専門家たちは捜査機関の『意志不足』を原因に挙げる。チョ・ジェミン弁護士は「重大災害処罰法上、安全保健確保義務を完璧に履行することは難しいが、中小企業は起訴し、大企業と公共機関は不起訴で終え、裁判さえ受けていないのが実情」で、「検察が不起訴を続けること自体が公正性を喪失したものであり、制度の補完が必要だ」と指摘した。ソン・イクチャン弁護士は、「重大災害処罰法は、経営責任者が行うべきことをすべてやったにも拘わらず、事故が起こったかどうかを調べろという法だが、大企業だけが起訴件数が少ないのは理解し難い。」「経営責任者がきちんと安全保健確保義務を履行したとすれば、重大災害の発生が減るのが正常」だと批判した。

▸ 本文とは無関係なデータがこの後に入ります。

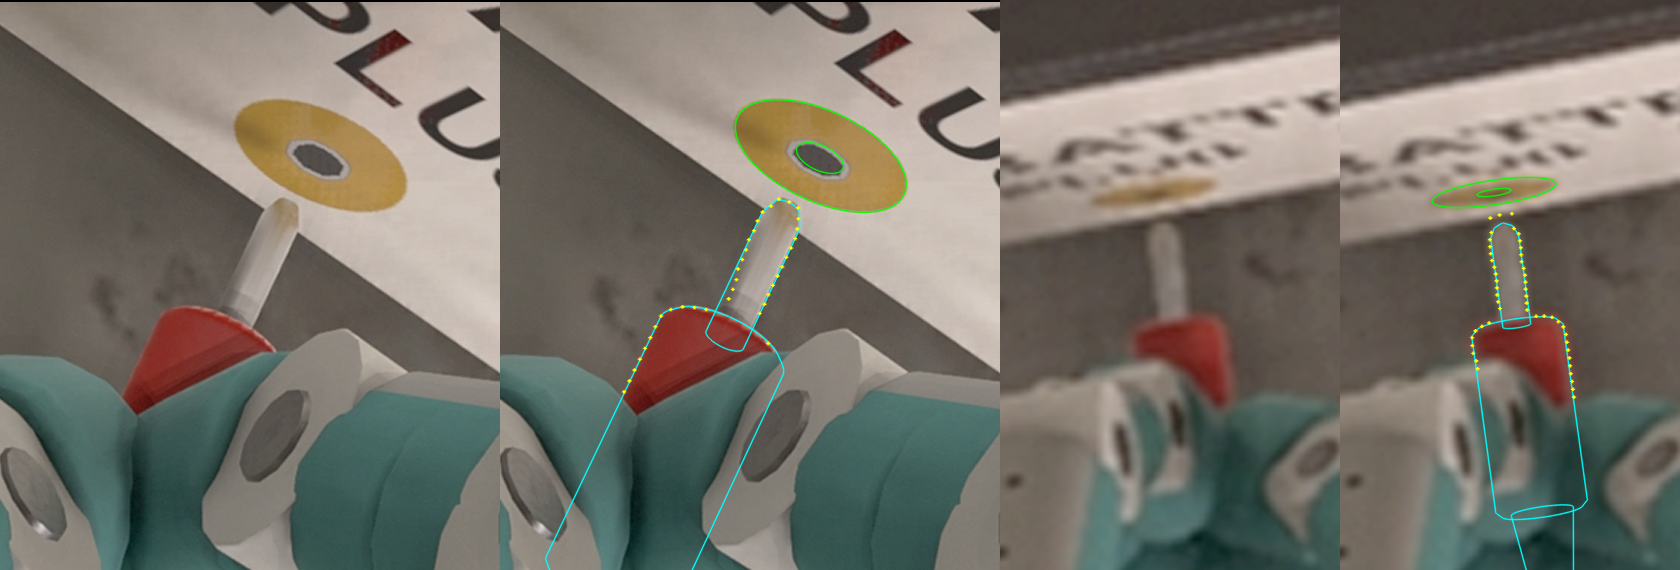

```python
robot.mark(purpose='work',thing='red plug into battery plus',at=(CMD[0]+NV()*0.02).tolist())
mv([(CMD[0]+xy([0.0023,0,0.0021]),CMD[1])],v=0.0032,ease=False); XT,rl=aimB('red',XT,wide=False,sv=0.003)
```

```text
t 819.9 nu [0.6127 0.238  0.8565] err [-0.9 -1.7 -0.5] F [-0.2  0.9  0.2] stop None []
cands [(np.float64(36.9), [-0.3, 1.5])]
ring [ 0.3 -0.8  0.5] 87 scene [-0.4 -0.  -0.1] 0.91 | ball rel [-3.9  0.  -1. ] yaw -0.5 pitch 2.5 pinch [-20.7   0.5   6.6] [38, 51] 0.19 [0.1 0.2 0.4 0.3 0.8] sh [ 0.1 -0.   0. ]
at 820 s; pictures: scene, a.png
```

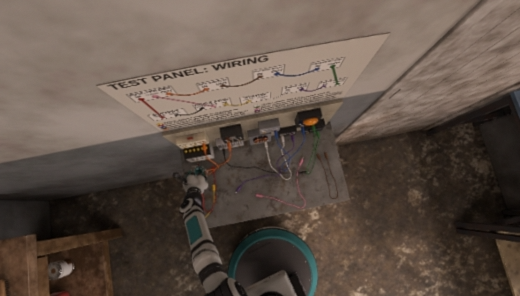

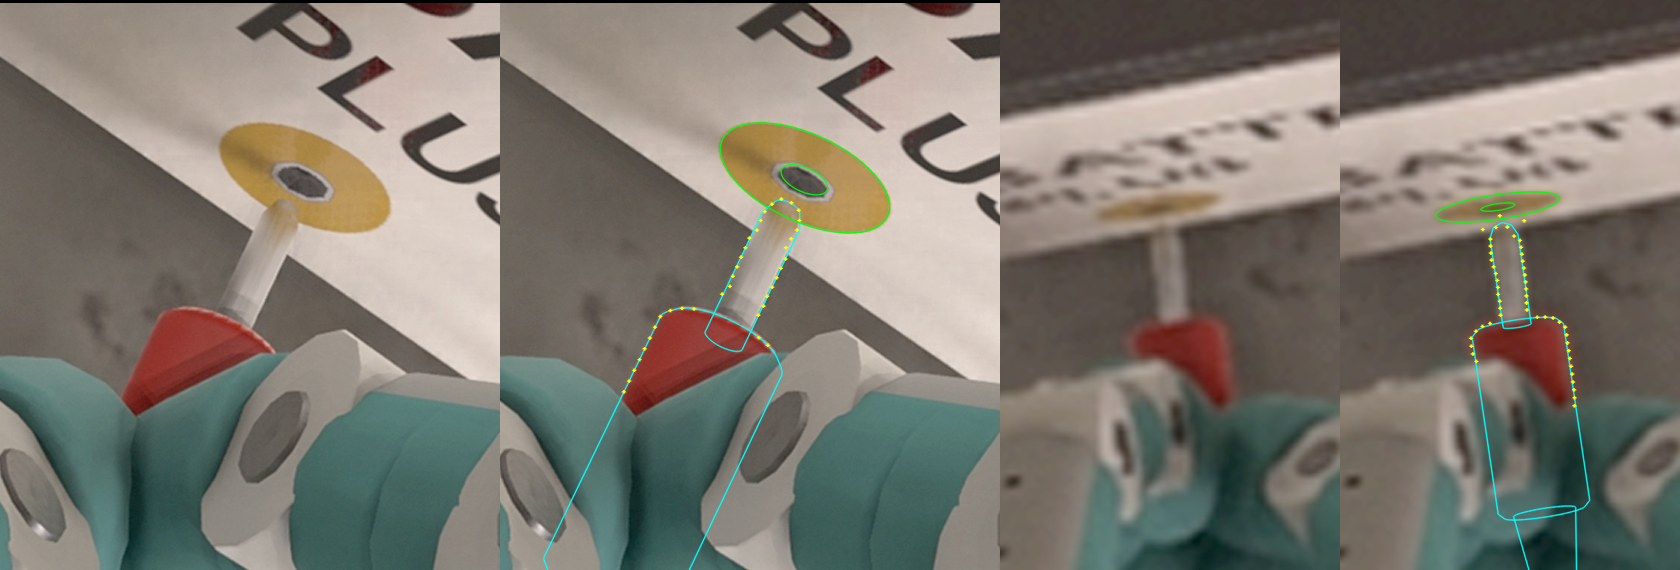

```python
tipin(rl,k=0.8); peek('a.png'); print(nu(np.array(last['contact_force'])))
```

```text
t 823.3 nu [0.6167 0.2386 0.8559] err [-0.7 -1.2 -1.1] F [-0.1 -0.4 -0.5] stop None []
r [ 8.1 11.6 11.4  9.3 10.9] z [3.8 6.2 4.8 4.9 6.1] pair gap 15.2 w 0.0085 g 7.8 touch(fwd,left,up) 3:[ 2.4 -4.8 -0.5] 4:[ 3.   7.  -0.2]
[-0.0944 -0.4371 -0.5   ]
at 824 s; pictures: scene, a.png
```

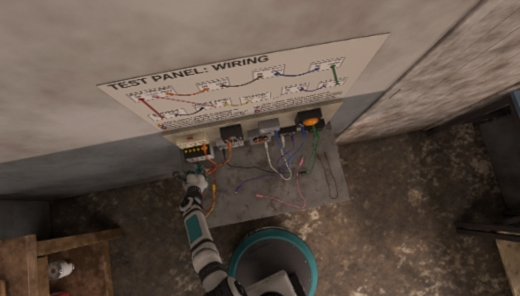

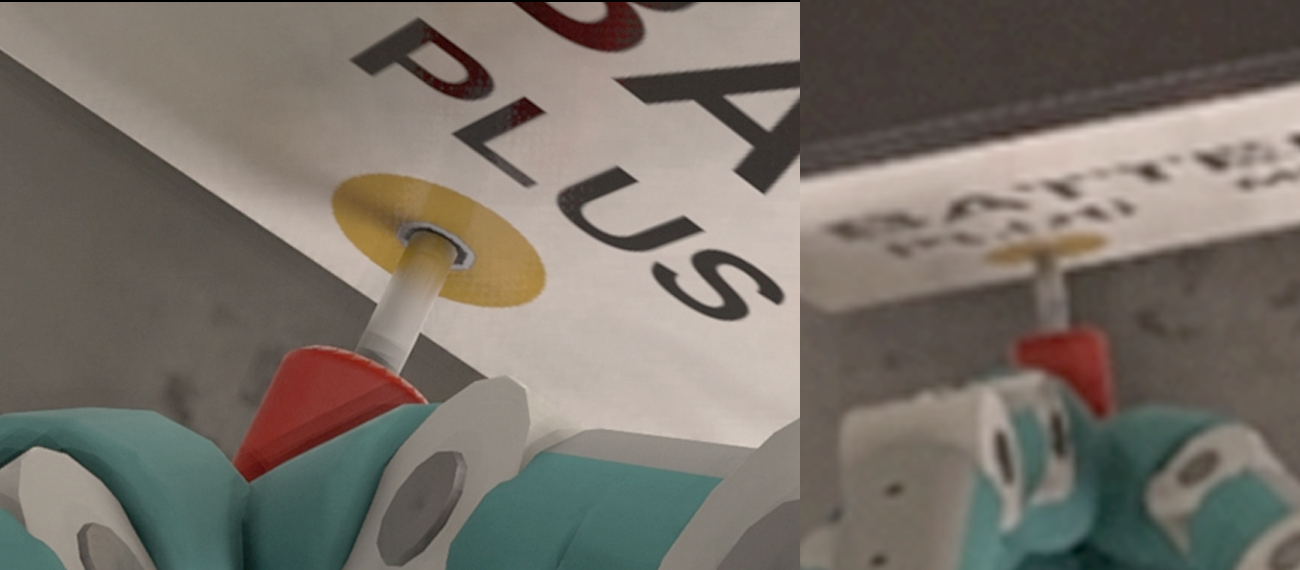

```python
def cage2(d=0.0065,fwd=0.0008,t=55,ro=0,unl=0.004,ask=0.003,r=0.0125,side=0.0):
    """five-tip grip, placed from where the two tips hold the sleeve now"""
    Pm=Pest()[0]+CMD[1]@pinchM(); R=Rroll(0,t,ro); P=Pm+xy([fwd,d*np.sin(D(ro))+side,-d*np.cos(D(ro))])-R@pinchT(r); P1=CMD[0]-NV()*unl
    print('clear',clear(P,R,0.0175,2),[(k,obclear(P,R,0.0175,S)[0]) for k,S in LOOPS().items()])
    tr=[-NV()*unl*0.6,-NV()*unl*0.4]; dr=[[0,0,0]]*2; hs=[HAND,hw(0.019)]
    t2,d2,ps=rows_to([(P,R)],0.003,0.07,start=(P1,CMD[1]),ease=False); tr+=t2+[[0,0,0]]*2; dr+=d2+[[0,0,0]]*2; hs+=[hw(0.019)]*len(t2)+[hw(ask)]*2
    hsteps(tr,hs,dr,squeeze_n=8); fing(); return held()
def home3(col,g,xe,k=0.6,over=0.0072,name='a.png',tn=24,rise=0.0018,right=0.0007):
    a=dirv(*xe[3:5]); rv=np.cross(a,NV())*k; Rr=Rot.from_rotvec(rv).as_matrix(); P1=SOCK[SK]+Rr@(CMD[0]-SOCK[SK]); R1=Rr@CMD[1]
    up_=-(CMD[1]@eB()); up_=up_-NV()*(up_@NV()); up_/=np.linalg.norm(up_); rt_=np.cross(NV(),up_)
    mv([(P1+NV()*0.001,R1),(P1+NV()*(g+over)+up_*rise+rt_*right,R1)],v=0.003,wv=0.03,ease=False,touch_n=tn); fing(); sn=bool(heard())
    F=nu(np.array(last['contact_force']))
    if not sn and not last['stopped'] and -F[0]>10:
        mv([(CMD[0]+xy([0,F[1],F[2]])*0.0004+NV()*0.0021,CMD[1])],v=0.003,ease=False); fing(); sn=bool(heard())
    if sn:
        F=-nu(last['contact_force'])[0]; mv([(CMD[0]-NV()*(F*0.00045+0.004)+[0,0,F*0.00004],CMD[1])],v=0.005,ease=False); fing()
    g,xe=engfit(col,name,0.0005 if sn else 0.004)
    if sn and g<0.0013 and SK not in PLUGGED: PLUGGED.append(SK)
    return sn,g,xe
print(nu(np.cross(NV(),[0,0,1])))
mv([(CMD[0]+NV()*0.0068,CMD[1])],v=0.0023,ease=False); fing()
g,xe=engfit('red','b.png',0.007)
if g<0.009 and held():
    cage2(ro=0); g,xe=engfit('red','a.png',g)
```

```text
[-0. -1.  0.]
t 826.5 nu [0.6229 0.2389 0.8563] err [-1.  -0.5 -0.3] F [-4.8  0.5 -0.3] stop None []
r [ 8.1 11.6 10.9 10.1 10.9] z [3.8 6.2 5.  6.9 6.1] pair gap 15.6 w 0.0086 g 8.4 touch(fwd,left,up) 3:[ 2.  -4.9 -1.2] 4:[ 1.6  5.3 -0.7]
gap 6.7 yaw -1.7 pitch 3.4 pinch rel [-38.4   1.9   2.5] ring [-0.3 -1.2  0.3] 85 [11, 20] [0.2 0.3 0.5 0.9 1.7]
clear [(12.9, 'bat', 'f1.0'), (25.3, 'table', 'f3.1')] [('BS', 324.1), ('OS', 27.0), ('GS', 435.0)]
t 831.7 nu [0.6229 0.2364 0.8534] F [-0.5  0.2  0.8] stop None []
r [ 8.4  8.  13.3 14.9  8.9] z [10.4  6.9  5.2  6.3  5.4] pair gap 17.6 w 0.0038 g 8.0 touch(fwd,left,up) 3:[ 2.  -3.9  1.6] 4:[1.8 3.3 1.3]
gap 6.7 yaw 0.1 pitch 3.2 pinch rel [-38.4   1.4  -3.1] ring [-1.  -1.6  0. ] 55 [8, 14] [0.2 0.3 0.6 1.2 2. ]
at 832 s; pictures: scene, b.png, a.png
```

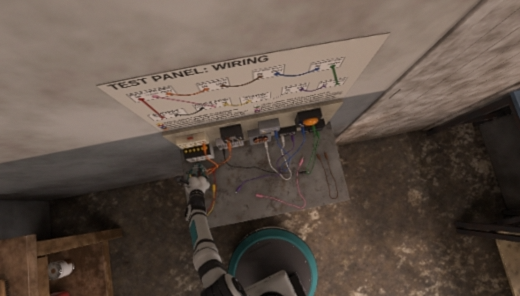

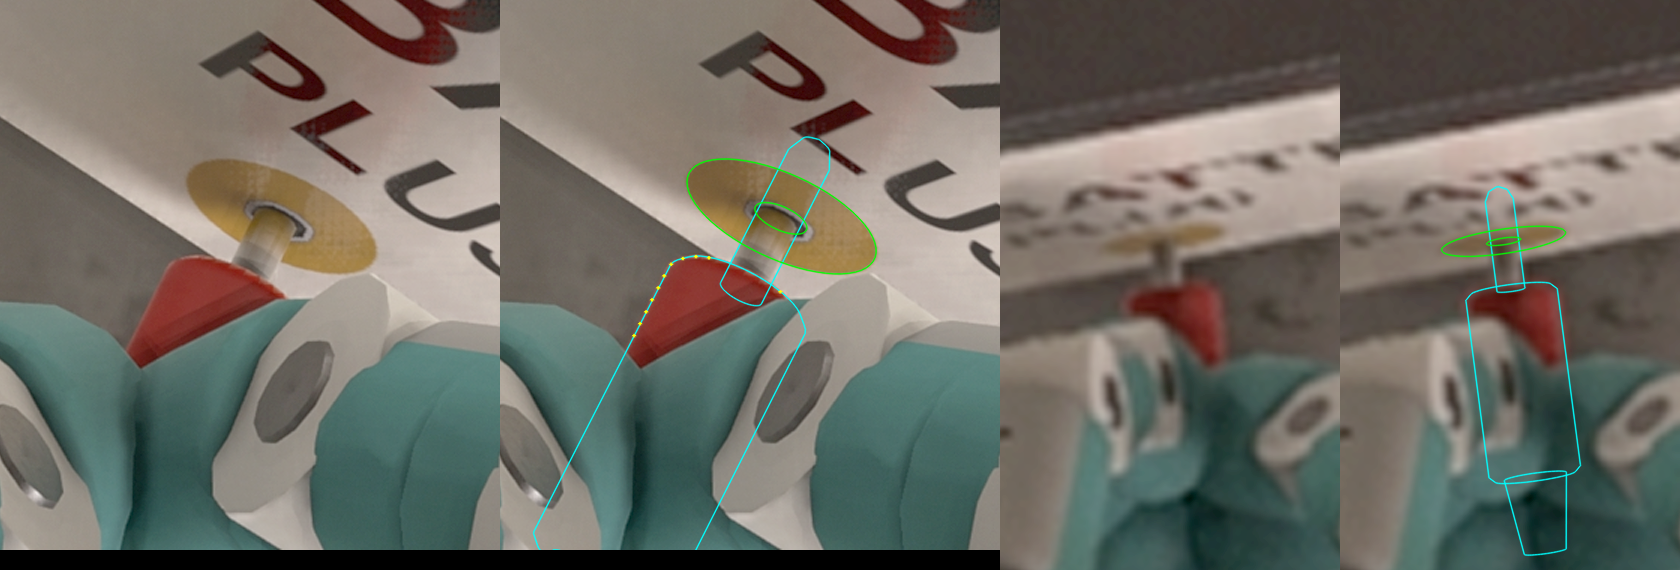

パク・ヘチョル議員は「一つの企業集団で23件の重大災害死亡事故が発生したということは、グループレベルでの安全保健システムが作動していないという証拠なのに、労働部と検察が大企業の経営責任者だけに特恵を与えているという認識を持たせる。」「大企業は形式的な安全保健体系さえ整えれば処罰を避けられるという、誤った信号を与えかねない」と批判した。

国会・環境労働委員会のイ・ヨンウ民主党議員も「災害発生日から一年以上も捜査する状況は、捜査機関の人材から捜査方式までの全てを点検しなければならないということ」で、「労働者の死には企業責任を徹底的に問い糺す」と批判した。